Não sabe o que é a Psicoterapia? Sabe, mas gostaria de obter mais informações? Precisa de ajuda mas não sabe a quem recorrer? Esta página pretende ajudá-lo(a) a resolver alguns problemas. Contacte-nos!

COMO TRABALHAMOS
Procuramos criar um ambiente que ofereça uma sensação de esperança acompanhada de uma mudança de comportamento e ainda criar um contexto no qual histórias e descrições mais úteis possam emergir através do diálogo. A nossa experiência diz-nos que a forma mais produtiva de ajudar as pessoas que nos procuram é através da Terapia Familiar. Assim, é frequente recebermos casais, pais e filhos, irmãos, famí­lias nucleares inteiras ou até elementos extra familiares (ex: amigos, professores). Ocasionalmente somos contactados por pessoas que desejam ser recebidas individualmente - ou porque os familiares não podem estar presentes, ou porque a própria pessoa se sente mais à vontade com esta modalidade. Nestes casos, a sua vontade prevalece! Efectuamos normalmente terapias breves, o que implica que cada processo terapêutico não ultrapassa, regra geral, as 10 sessões. Habitualmente há um alívio imediatamente após a primeira sessão. É frequente ouvirmos alguém dizer que tirou um peso das suas costas ou que sente uma grande vontade de mudar. De facto, consideramos que qualquer mudança ocorre logo que a pessoa decide marcar uma consulta.

TERAPIA CONJUGAL
Há alguns sinais e sintomas que permitem identificar uma relação com problemas. Assinalamos aqui alguns sinais que podem indicar a necessidade de uma consulta de Psicoterapia: *** Conflitos que parecem nunca ficar resolvidos *** Você e o seu companheiro já não se entendem como antigamente *** Os seus filhos parecem ter mais poder do que seria suposto *** Diminuição do desejo sexual ou da paixão *** Sentimentos de indiferença em relação ao seu companheiro *** Falta de vontade de partilhar pensamentos e sentimentos com o seu companheiro *** Diminuição da afectividade *** Ênfase nos aspectos negativos da relação *** Ausência de risos e divertimento quando estão juntos *** Sentimento de maior bem-estar no trabalho do que em casa *** Suspeitas de que o seu companheiro tem um caso extra-conjugal *** Apenas um dos membros do casal toma as decisões *** Um dos membros do casal parece mais preocupado com a sua famí­lia de origem do que com a família actual.
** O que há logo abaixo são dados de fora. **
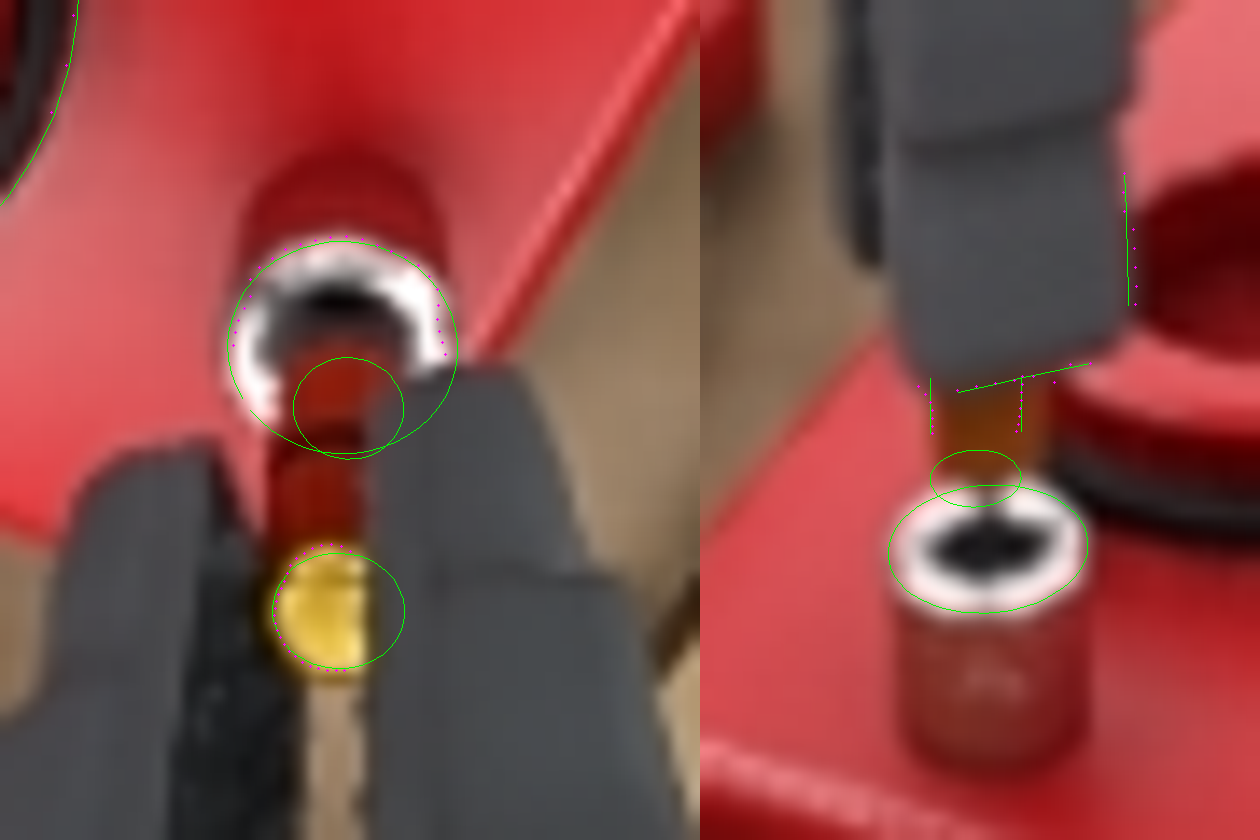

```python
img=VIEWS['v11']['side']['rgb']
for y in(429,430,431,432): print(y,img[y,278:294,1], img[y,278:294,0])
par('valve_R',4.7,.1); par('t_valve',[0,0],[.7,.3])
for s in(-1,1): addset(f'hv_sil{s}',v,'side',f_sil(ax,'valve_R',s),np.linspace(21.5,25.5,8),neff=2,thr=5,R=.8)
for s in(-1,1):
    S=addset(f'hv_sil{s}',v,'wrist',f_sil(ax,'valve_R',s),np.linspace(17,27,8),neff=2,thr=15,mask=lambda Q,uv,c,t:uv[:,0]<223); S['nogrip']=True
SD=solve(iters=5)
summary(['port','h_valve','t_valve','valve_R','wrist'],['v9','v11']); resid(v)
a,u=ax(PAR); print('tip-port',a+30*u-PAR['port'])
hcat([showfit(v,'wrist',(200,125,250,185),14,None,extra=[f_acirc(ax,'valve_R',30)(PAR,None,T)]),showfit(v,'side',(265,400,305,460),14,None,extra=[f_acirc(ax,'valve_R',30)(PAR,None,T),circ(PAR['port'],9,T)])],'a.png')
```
A procura de um profissional pode ajudar a melhorar a sua qualidade de vida mais rápido do que possa pensar. Embora cada casal seja diferente, e não possamos prever o número de sessões necessárias para que haja melhorias significativas, ocorrem normalmente mudanças positivas muito rapidamente. Quanto mais rapidamente procurar ajuda, mais rapidamente conseguirá melhorar a sua relação.

TERAPIA INDIVIDUAL
Eis algumas situações indicadoras de que você pode estar a precisar da ajuda de um profissional: * Sente-se frequentemente irritado(a) e acha que tudo o (a) enerva * Sente dificuldade em concentrar-se ou em tomar decisões * Sente que atingiu o limite * Sente-se frequentemente tenso(a) * Acorda a meio da noite e/ou tem dificuldade em adormecer * Já não ri das coisas que os outros acham engraçadas * Não consegue deixar de pensar numa situação que o(a) traumatizou, mesmo depois de ter passado algum tempo * Sente-se cansado(a) e não consegue relaxar * Sente que os outros não gostam de si * Tem menos energia do que as outras pessoas * Tem passado por problemas alimentares (anorexia ou bulímia) * Sente-se desmotivado(a) em relação ao seu trabalho * Sente frequentemente vontade de chorar * Sente-se desmotivado(a) em relação ao futuro. Algumas pessoas experienciam, depois de uma crise, situações de grande desgaste emocional. De facto, quanto mais ameaçadoras forem essas crises, maior a probabilidade de passarmos por efeitos pós-traumáticos. O recurso a um profissional pode ajudar a recuperar mais rapidamente de uma situação deste tipo.

TERAPIA FAMILIAR
Os problemas parecem ocorrer nas piores alturas. E quando surgem parece não haver forma de desaparecerem. De facto, os problemas conjugais, os problemas com os filhos, com os nossos próprios pais, ou com colegas constituem normalmente uma fonte de stress e tristeza. Por vezes são as pequenas dificuldades quotidianas que ganham proporções incontroláveis enchendo as relações de tensões e conflitos. Eis algumas situações a que a Terapia Familiar pode responder: * A sua relação com os seus filhos e/ou pais tende a piorar * O seu casamento/ a sua relação não é aceite pela sua família ou pela do seu companheiro * As suas relações amorosas tendem a terminar depressa demais * Você tem discussões frequentes com familiares, amigos ou colegas * As outras famílias parecem dar-se melhor do que a sua * Os membros da sua família dão-se mal sempre que estão juntos * Um dos membros da sua família está estranho, isola-se ou sente-se incompreendido * Os problemas da sua famí­lia tendem a prolongar-se e nunca são resolvidos * Os membros da sua famí­lia não são capazes de confortar os outros em momentos de crise * Um dos membros da sua família agride verbalmente os outros.
Uma crise pode provocar alguns sintomas como insónias, irritabilidade e mudanças bruscas de humor. Mas estas crises não ocorrem apenas na família. De facto, como vimos, também podem ocorrer no local de trabalho. As pessoas tendem cada vez mais a trabalhar muitas horas e sentem-se cada vez menos satisfeitas com a sua actividade profissional. Se você ou a sua famí­lia está a passar por um perí­odo de crise, este pode ser o momento ideal para recorrer à ajuda de um profissional.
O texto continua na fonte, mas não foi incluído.